In der Klasse -48Kg musste Francesca Bräse zunächst gegen Mascha Ballhaus aus Schleswig-Holstein ´ran. Sie wehrte sich tapfer gegen den starken Griff ihrer Gegnerin. Als sie diesem fast entkommen konnte, gelangte Francesca im Bodenkampf in einen Haltegriff und verlor. Da Ballhaus bis ins Finale kam, blieb Francesca die Trostrunde. Hier unterlag sie schnell gegen Jessica Mocyk (NRW) und schied aus.

 

Annika Chandoni traf in der 52Kg-Klasse in ihrem ersten Kampf auf Blerina Seferi (Hamburg, siehe Foto). Sie fand kein Mittel gegen die starke Linkstechnik ihrer Gegnerin. Nach einer Minute war der Kampf vorzeitig entschieden. Dank Seferis Halbfinaleinzug bekam Annika eine Chance in der Trostrunde. Ihre Gegnerin Verena Buchloh (Bayern) erreichte sofort einen bärenstarken Griff im Nacken.
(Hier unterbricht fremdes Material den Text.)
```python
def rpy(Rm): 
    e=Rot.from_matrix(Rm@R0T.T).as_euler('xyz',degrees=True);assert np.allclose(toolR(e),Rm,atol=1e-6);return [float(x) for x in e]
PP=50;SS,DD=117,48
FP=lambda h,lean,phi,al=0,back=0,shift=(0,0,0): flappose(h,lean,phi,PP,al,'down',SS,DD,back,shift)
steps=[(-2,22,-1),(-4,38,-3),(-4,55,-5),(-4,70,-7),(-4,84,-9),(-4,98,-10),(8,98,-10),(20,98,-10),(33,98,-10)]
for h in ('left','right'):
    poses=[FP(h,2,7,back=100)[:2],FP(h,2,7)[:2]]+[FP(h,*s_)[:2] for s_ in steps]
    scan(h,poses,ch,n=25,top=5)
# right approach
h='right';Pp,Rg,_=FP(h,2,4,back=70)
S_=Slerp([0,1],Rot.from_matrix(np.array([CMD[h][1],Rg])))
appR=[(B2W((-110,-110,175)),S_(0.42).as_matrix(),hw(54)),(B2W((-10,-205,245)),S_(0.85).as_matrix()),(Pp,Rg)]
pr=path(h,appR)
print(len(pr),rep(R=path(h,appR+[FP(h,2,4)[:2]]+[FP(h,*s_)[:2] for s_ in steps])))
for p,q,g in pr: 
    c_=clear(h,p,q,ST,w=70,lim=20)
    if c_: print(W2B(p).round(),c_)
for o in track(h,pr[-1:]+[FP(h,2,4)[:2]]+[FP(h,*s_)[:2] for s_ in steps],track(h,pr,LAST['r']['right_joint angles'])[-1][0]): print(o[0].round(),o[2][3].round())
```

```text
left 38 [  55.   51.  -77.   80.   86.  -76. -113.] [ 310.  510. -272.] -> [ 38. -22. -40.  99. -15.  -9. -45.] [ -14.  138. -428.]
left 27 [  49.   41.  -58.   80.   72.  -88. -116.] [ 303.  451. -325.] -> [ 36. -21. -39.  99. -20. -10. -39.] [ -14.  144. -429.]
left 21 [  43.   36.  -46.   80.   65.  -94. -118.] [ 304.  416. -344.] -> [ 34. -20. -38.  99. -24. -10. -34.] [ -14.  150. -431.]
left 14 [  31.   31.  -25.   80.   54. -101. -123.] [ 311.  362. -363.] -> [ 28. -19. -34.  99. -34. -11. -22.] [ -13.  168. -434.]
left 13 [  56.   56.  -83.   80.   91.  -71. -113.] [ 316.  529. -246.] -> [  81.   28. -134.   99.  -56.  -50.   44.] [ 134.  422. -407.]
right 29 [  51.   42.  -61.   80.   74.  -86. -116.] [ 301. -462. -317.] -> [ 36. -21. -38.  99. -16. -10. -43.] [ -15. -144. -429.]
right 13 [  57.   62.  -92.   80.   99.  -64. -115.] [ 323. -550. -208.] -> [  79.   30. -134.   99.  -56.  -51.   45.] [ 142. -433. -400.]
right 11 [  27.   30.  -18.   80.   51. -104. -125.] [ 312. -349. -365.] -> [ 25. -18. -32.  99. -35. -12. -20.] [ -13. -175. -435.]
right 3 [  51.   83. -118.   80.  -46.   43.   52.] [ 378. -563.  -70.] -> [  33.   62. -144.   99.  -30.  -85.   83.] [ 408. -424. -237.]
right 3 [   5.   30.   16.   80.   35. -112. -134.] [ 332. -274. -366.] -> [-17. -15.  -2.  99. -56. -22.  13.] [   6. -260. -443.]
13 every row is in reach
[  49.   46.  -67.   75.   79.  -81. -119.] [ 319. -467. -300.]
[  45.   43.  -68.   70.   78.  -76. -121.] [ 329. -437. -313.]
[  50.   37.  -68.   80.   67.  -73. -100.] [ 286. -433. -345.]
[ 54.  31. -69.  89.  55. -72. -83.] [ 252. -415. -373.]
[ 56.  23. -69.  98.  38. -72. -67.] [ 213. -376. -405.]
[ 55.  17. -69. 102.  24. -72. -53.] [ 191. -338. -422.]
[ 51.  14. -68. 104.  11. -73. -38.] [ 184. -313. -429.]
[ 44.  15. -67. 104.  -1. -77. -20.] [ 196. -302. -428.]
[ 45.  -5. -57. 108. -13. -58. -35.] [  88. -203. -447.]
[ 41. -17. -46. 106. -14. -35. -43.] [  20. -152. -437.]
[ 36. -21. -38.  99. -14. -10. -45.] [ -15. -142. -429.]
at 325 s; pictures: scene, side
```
Mit viel Mühe konnte Annika die Angriffe abwehren und sich aus dem Griff befreien. Doch in der folgenden Aktion fiel sie voll auf einen Fußfeger und war damit ausgeschieden.

 

Es war ein bitterer Tag für die beiden ehrgeizigen Urmitzer Judokas aber auch eine wichtige Standortbestimmung. Nun ist klar, welche Defizite auf dem Weg zur Spitze auszuräumen sind. Es bleibt viel Arbeit !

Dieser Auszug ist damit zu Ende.